The ArcGIS Image Analyst extension for ArcGIS Pro 2.5 now features expanded deep learning capabilities, enhanced support for multidimensional data, enhanced motion imagery capabilities, and more.

Learn about  new imagery and remote sensing-related features added in this release to improve your image visualization, exploitation, and analysis workflows.

Deep Learning

We’ve introduced several key deep learning features that offer a more comprehensive and user-friendly workflow:

• The Train Deep Learning Model geoprocessing tool trains deep learning models natively in ArcGIS Pro. Once you’ve installed relevant deep learning libraries (PyTorch, Fast.ai and Torchvision), this enables seamless, end-to-end workflows.
• The Classify Objects Using Deep Learning geoprocessing tool is an inferencing tool that assigns a class value to objects or features in an image. For instance, after a natural disaster, you can classify structures as damaged or undamaged.
• The new Label Objects For Deep Learning pane provides an efficient experience  for managing and  labelling training data.
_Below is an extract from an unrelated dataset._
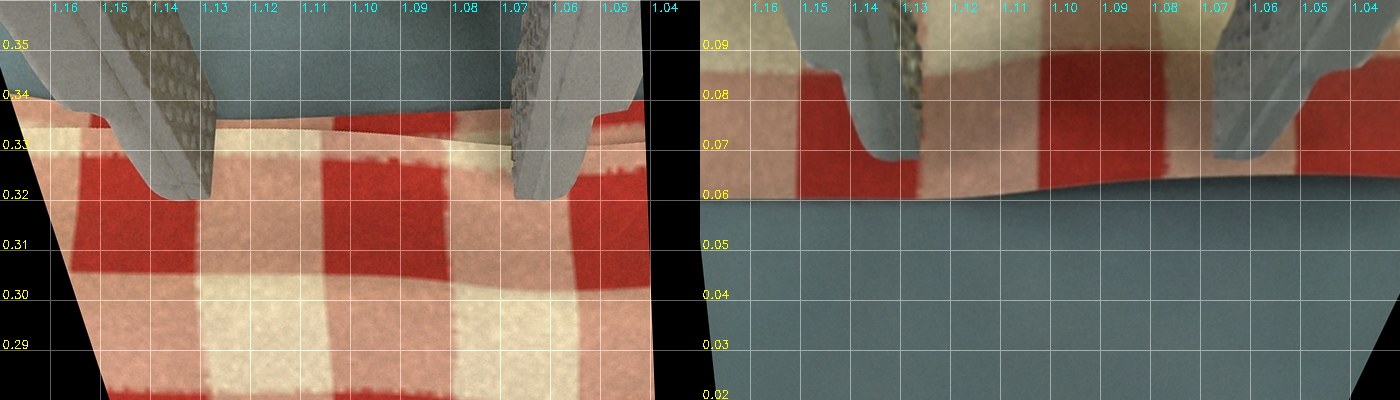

The pane also provides the option to export your deep learning data.
• A new user experience lets you interactively review deep learning results and edit classes as required.

New deep learning tools in ArcGIS Pro 2.5

Multidimensional Raster Management, Processing and Analysis

New tools and capabilities for multidimensional analysis allow you to extract and manage subsets of a multidimensional raster, calculate trends in your data, and perform predictive analysis.

New user experience

A new contextual tab in ArcGIS Pro makes it easier to work with multidimensional raster layers or multidimensional mosaic dataset layers in your map.

Intuitive user experience to work with multidimensional data

• You can Intuitively work with multiple variables and step through time and depth.
• You have direct access to the new functions and tools that are used to manage, analyze and visualize multidimensional data.
• You can chart multidimensional data using the temporal profile, which has been enhanced with spatial aggregation and charting trends.

New tools for management and analysis

The new multidimensional functions and geoprocessing tools are listed below.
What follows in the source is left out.